Uniworth Resorts Limited and Ajay Prakash Lohia (supra) is of the view that, a decision must be informed with reasons. In the present case, the impugned decision speaks as to why the forfeiture of earnest money is directed. It notices that, the first petitioner did suppress the material facts in the tender documents even after it becomes aware of the blacklisting order of the State of Jharkhand. It also notices that, in spite of repeated opportunities being granted, the first petitioner did not produce the application in which the interim order was passed by the Calcutta High Court. It, thereafter, proceeds to forfeit the earnest money deposit in terms of the tender conditions. It gives reasons as to why no order of blacklisting was passed. Therefore, the impugned decision of the authority cannot be said to be uninformed with reasons.
Madhavan & Ors. (supra) is rendered in the context of a criminal proceeding. The punishment awarded was found to be disproportionate to the offence committed. In the present case, the first respondent had two options available to itself to impose simultaneously or one in preference to the other. In the present case, an order of forfeiture of earnest money has been directed rather than an order of blacklisting, although the offence committed by the first petitioner and the same being established by requisite evidence, entitles the first respondent to do both. It cannot be said that, the impugned order suffers from disproportionality.

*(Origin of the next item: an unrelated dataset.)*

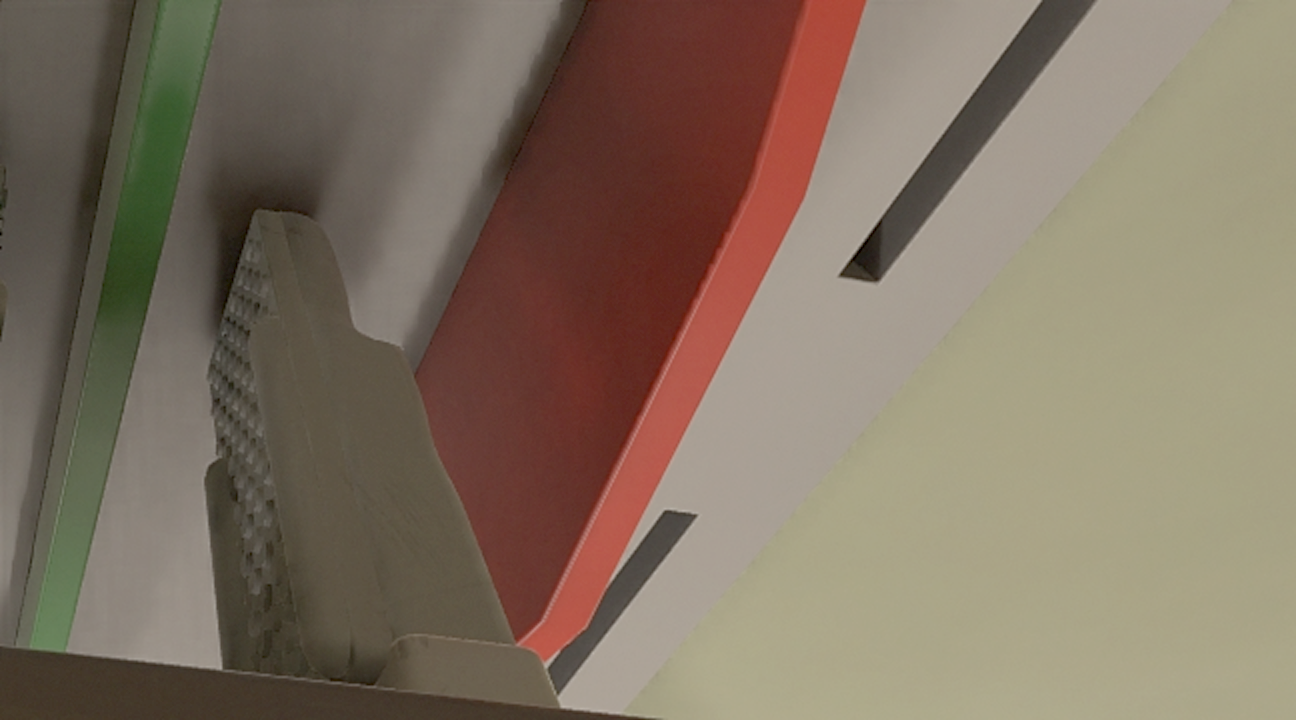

Kailash Nath Associates (supra) deals with forfeiture of earnest money and is of the view that, the penalty clause cannot be invoked for the purpose of making profit particularly when the authority did not suffer a loss. In the present case, the first respondent was entitled to impose the penalty of blacklisting also. It chose not to do so. It proceeds to forfeit the earnest money deposited in terms of the tender conditions.
In view of the discussions above, I find no infirmity in the impugned decision of the first respondent. W.P. No. 1645 of 2010 and W.P. No. 1649 of 2010 are dismissed. No order as to costs.